1. When you go out to dinner with another couple, you...
a. Drop your credit card with a wordless understanding that you’ll split the bill down the middle, regardless of what everyone ordered.
b. Look at the bill, add up what the two of you ate and drank, and just pay that.
c. Reach for the check to pick up the whole tab without thinking twice; your friends will treat you next time.
2. Think about the kinds of parties you throw. They often...
a. Involve pizza, a quick home tour, and guests leaving around 11.
b. Vexingly wind up being on the same nights when most of your friends tell you that they already have other plans.
c. Lead to group picture sharing, storytelling, and hookups among your single friends.
3. Your friends invite you over to their place and introduce you to another couple they’re close with. You really hit it off. You...
a. Think it would be nice to see them again but don’t bother following up.
b. Get their contact info and try to hang out with them separately. It’s not like your friends own that couple.
c. Email everyone the next day suggesting that the six of you hang again...it was fun.
4. You’re typically invited to your friends’ events...
a. A week beforehand.
b. When you bump into them at the store.
c. A month in advance because they said they wanted to “get you on our calendar.”
5. Drinking alcohol in any kind of social setting tends to...
a. Bring you out of your shells -- at least that’s what your friends tell you.
b. Make you the life of the party.
c. Necessitate emails the following morning with “SO SORRY” in the subject line.
6. When spending time with your friends’ children, you...
a. Say the right things about their cuteness but avoid prolonged interaction.
b. “Jokingly” ask when they’ll be put back in their animal cages.

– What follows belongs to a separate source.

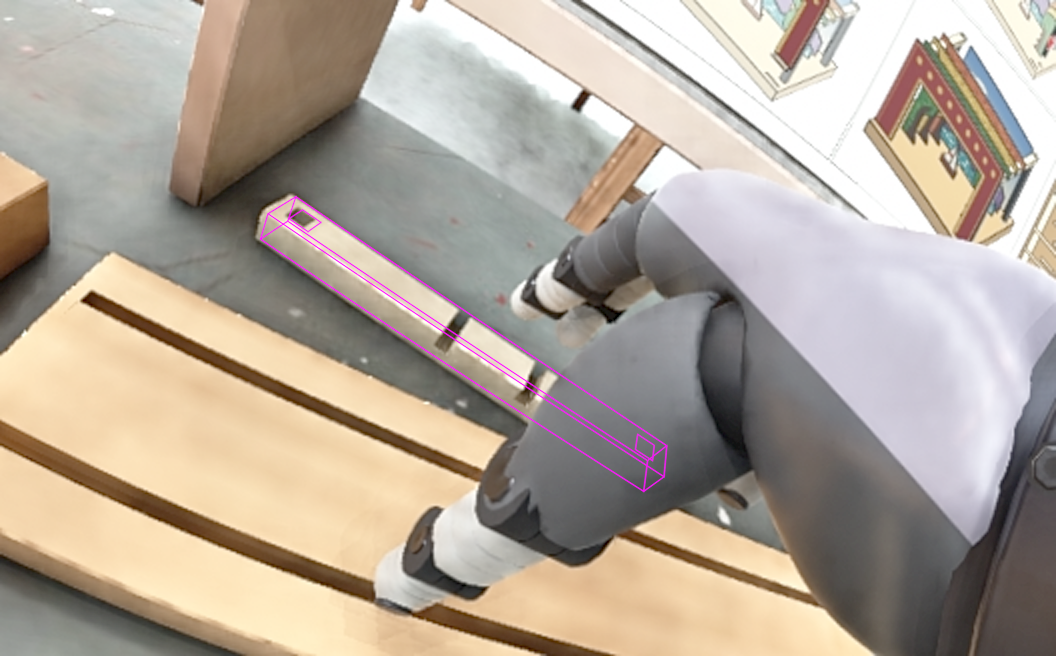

c. Get wink-wink offers from your friends like, “Hey, guys, want to adopt our kids?”
7. The two of you get into a fight before meeting friends. You...

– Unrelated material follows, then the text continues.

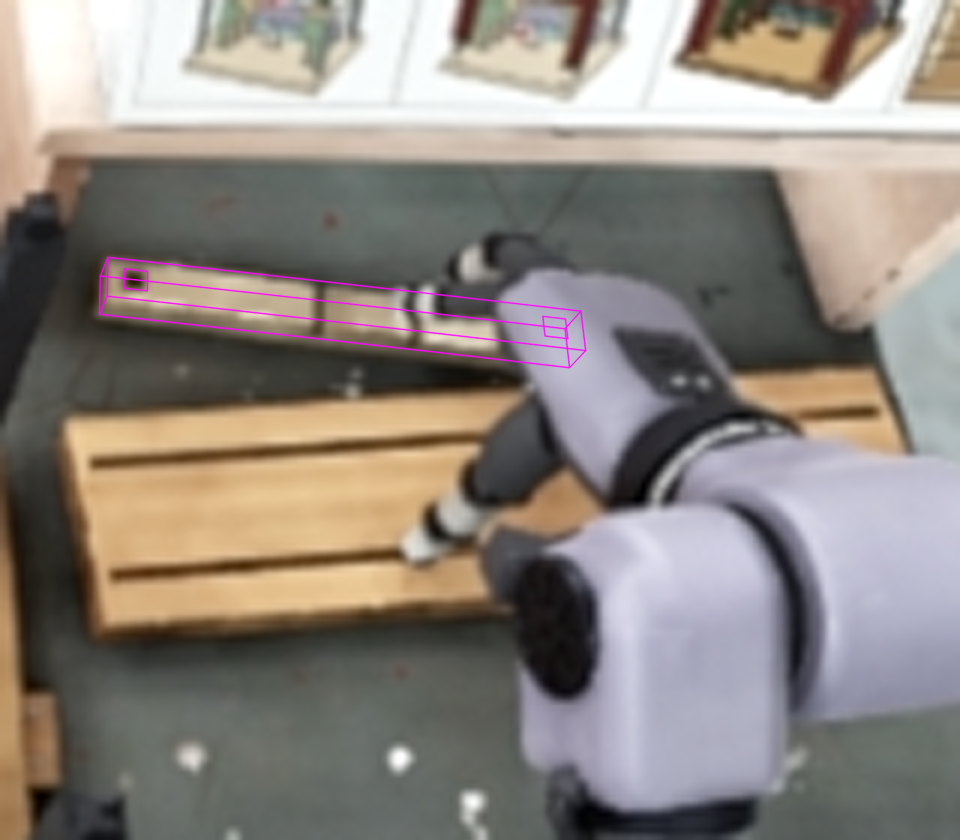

a. Call them up to cancel the evening…you’ll just be in snippy moods.
b. Chat up your friends’ good-looking spouses and shoot each other death stares.
c. Call a temporary truce so you can have a good night…even if you’re faking.
8. After friends have you over to their home for dinner, you...
a. Tell them, as you’re walking out the door, how nice it was since you never get your acts together to entertain.
b. Bring home the leftovers of whatever food and wine you brought.
c. Send them a quick email the next day to say thank you…and you’ll return the favor.
9 You’re in a group at your friends’ place, and people start gossiping about a couple you all know. You...
a. Keep dishing more dirt. “People! Guess how much Laurie and David’s new home cost? Oh, and Amy and Bill are divorcing.”
b. Nod and chuckle occasionally but don’t contribute anything. It’s bad karma.
c. Only chime in if it’s something funny and won’t make you look like jerks later on.
10. Conversations with friends always seem to drift toward...
a. A heated, table-pounding, and somewhat one-sided political discussion.
b. The latest antics of your adorable Bichon Frise -- accompanied by photos!
c. How you don’t see each other enough.